Scheduling optimization for production of prefabricated components with parallel work of serial machines

Abstract

Scheduling optimization of manufacturing prefabricated components is critical for construction in enhancing efficiency and productivity. However, problems of low formulation efficiency and low resource utilization still exist, impeding productivity and increasing costs. Although numerous efforts have been devoted to scheduling optimization, limited research has considered the parallel work of serial machines in production lines, leading to a deviation between actual situations and expectations. Therefore, a new optimization method is proposed with two major contributions. First, a Prefabricated Components Production Scheduling (PCPS) model considering the parallel work of serial machines is established, containing 3 new constraint conditions. a Position Algorithm (PA) is also designed to facilitate a constraint related to the locations of component groups.

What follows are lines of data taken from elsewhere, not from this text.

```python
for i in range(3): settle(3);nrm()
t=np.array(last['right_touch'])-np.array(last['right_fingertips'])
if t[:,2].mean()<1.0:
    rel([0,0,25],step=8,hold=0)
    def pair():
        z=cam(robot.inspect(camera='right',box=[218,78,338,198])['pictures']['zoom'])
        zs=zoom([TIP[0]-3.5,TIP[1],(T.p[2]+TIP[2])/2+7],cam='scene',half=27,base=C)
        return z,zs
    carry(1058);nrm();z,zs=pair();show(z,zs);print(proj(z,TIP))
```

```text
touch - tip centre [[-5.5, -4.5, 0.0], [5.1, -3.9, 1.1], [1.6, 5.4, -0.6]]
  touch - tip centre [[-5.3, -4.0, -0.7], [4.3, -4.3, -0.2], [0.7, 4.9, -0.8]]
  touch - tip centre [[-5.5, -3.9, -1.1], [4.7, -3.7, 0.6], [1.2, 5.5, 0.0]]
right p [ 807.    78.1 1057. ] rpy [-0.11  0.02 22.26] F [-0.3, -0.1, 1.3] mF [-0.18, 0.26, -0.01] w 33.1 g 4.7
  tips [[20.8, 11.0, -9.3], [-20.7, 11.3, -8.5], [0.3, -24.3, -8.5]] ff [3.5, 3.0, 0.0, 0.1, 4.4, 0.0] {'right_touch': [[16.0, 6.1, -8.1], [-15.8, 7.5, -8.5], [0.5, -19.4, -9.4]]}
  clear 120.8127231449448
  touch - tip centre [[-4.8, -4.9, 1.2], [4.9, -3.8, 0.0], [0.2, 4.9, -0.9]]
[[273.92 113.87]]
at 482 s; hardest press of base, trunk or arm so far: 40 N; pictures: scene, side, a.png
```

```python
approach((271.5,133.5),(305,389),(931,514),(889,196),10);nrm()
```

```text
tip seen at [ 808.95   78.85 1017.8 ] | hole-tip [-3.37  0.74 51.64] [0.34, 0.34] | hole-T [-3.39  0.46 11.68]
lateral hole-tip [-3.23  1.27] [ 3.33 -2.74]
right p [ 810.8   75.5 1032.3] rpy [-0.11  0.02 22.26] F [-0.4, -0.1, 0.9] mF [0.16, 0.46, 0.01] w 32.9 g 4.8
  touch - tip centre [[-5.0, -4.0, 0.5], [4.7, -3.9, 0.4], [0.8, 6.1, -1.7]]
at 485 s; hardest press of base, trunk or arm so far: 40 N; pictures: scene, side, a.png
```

Second, a genetic algorithm-based method is designed to seek potential optimal scheduling schemes. The model is demonstrated and evaluated in an actual case. The results show that: (1) Optimal schedules calculated by the PCPS model can reduce penalty cost by 28.6% and total completion time by 14.9% compared to the case without considering the parallel work of serial machines. (2) Optimal schedules can effectively reduce penalty cost by 63.9% and total completion time by 34.4% compared to the empirical method of ascending order by the due date. The optimal schedules can provide a solution for more detailed and practical scheduling. For future improvement, other factors affecting productivity, such as operator proficiency, will be added to the model constraints.